In Scott v. Dandero, C.A. No. 9041-VCG (Del. Ch. Sept. 8, 2014), the Court of Chancery applied general principles of comity and judicial efficiency to deny a request to lift a stay of a case before it involving parties and issues that were common to separate pending litigation in Texas. This amorphous power of the court is a useful and practical tool to employ when common parties are involved in multi-jurisdictional litigation involving related issues.
City of Providence v. First Citizens BancShares Inc., et al., No. 9795, 2014 WL 4409816 (Del. Ch. Sept. 8, 2014).
The Delaware Court of Chancery upheld the forum selection clause of the bylaws of a Delaware corporation that requires most shareholder suits against the company to be filed in North Carolina, where the company’s main office is located. This is a natural evolution of the prior Chancery decision in the Chevron decision, highlighted on these pages.
Supplement: Many posts on this topic have appeared on these pages. Ted Mirvis writes on the Harvard Corporate Governance Blog about a recent federal decision that upheld a Delaware forum selection bylaw and which provides useful reasoning that may have broader application in similar cases.
Pontone v. Milso Indus. Corp., et al., C.A. No. 7615-VCP, letter op. (Del. Ch. Sept. 3, 2014). This decision denied a motion for reargument of an opinion regarding advancement of fees pursuant to DGCL section 145 available to officers and directors. The nuance addressed in this case involves the types of counterclaims that are available for advancement and indemnification. This decision reiterates that such a counterclaim must be considered a compulsory counterclaim, and “necessarily part of the same dispute” as the affirmative claims asserted against the advancee, and be advanced to “defeat or offset those claims.” See Citadel Holding Corp. v. Roven, 603 A.2d 818 (Del. 1992).
Rule 59(f) motions for reargument are rarely granted, and this case was no exception to that statistical probability. In essence, the court regarded the motion as a reprise of previously rejected arguments, though perhaps providing additional details or nuances.
LG Electronics, Inc. v. Interdigital Communications, Inc., C.A. No. 9747-VCL (Del. Ch. Aug. 20, 2014).

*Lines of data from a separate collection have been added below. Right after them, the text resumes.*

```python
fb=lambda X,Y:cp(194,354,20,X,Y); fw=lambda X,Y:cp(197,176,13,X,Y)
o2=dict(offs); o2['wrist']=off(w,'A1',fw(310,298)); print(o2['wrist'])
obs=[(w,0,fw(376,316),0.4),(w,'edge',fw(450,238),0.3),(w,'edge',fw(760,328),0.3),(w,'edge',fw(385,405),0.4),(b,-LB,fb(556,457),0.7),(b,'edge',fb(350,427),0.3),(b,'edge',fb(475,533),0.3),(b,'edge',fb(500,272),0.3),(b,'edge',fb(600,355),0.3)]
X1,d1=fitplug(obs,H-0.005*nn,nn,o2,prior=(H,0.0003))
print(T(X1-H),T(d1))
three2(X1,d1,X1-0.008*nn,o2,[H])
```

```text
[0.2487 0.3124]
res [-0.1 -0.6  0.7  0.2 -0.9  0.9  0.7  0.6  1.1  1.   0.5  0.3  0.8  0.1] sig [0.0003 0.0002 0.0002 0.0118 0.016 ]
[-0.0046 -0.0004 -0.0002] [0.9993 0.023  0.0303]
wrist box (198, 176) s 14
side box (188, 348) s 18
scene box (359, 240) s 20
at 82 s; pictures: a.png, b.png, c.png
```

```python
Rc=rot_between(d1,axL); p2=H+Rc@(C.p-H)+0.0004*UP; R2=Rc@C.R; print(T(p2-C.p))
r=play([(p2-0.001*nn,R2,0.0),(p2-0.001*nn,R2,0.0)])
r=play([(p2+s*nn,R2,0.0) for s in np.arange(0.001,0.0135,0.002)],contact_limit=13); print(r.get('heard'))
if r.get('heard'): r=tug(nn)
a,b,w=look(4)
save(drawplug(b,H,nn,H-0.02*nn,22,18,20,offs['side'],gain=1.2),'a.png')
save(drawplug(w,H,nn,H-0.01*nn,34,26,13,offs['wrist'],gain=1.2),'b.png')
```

This decision applied the familiar first-filed rule, also known as the McWane Doctrine, to a first filed arbitration claim. The court dismissed a complaint that sought injunctive relief notwithstanding that the same issue had been presented in a previously-filed arbitration between the parties. This appears to be the first time that the first-filed rule was applied (in Delaware) to bar a suit as a result of that doctrine, when a previously-filed arbitration proceeding between the same parties involving the same dispute was already pending, as compared to a prior suit filed in court.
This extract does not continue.